Concludiamo con una domanda di respiro più locale, che riguarda la sua regione di residenza; dal suo osservatorio privilegiato, può indicarci brevemente cosa possono aspettarsi i locarnesi dal prossimo anno?
«Mi vengono in mente almeno tre cose. Anzitutto, la discussione sul Piano cantonale delle aggregazioni - che ha, quale tema forte, i quattro poli del Cantone - rappresenta un'occasione anche per il Locarnese, a patto che ci sia la volontà di accettare una prospettiva diversa da quella del passato. Di sicuro quanto proposto dal Consiglio di Stato non è facile da realizzare, ma offre l'opportunità di gestire meglio il futuro del Cantone».

E gli altri due argomenti?
«Il primo è la politica culturale.
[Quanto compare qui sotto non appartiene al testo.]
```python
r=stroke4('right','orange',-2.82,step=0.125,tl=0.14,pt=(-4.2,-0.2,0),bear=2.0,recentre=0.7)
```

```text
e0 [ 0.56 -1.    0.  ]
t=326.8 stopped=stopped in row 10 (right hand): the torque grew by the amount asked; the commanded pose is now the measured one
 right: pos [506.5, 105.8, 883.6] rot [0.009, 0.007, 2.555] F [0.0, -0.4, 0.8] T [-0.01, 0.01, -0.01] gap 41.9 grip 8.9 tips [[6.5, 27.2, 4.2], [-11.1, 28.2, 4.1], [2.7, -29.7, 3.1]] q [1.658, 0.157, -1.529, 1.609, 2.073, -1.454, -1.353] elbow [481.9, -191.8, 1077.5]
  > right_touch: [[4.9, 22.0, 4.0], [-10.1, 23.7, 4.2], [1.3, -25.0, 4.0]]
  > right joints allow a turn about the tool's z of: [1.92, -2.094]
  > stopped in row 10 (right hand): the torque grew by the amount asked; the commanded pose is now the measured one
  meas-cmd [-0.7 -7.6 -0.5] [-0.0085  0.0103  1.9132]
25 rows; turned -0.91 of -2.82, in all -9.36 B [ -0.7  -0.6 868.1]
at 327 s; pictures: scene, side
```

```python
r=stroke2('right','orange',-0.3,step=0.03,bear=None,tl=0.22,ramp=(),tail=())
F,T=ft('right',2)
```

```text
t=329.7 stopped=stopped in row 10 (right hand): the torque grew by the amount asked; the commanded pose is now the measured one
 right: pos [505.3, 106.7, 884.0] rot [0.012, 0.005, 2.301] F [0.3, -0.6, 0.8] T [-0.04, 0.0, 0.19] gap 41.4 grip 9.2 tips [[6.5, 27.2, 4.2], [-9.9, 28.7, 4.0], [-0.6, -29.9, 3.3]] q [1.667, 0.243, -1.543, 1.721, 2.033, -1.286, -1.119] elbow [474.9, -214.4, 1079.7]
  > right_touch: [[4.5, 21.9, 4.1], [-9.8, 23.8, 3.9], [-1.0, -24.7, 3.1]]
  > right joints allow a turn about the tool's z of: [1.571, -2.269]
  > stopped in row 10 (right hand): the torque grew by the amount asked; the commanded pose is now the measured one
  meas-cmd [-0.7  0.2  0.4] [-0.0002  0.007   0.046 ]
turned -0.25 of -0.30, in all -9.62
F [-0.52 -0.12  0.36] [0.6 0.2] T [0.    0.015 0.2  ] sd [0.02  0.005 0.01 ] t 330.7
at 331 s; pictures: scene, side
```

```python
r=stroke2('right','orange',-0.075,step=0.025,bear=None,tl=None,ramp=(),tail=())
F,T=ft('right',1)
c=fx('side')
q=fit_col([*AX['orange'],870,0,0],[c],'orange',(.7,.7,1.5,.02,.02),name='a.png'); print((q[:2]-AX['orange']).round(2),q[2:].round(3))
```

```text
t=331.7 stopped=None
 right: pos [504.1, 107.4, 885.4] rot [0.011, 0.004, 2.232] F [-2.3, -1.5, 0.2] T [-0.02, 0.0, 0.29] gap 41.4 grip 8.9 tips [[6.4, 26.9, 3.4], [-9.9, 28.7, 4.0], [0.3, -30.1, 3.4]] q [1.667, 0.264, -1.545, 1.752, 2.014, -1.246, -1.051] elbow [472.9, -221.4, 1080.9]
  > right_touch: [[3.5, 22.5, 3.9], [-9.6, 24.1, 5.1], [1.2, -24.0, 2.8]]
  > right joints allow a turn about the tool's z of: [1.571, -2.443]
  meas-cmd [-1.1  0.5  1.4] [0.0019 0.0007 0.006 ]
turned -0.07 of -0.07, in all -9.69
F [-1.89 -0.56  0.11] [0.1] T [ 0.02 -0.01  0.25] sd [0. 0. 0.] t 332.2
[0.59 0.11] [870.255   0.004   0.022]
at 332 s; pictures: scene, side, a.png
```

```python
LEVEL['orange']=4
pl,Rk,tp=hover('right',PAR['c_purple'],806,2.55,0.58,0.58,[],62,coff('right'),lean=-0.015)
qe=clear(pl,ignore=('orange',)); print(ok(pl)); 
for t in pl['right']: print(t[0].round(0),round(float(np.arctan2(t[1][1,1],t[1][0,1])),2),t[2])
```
Il Cantone - tramite il DFE e il DECS - interverrà a sostegno del Palacinema, perché ritiene che il festival del film di Locarno debba essere salvaguardato nel luogo e con il profilo che ha attualmente. Accanto a questo progetto, tuttavia, non va dimenticata l'importanza di intervenire anche sul Palazzetto Fevi, che - da un punto di vista operativo - è davvero essenziale per il funzionamento del Pardo».

Non credo di sbagliarmi - visto che anche lei è un pendolare... - se ipotizzo che il terzo tema riguardi dunque la mobilità, e in particolare il collegamento autostradale A2/A13.
«Se guardo indietro al 2007, e alla decisione del popolo ticinese di bocciare la Variante '95, devo osservare che si trattò di un'occasione che il Cantone perse, scegliendo di puntare su un'opzione pericolosa dal punto di vista territoriale. L'obiettivo, anche tenendo conto di quel verdetto, deve a mio avviso essere una soluzione viaria efficace che non aggiunga nuovi problemi, e non alimenti "appetiti edilizi" poco sani. Da questo punto di vista, il fatto che il dossier sia ora in mano a Berna non è del tutto negativo: può essere utile che un tema così sentito venga osservato da un punto di vista esterno alla realtà locale».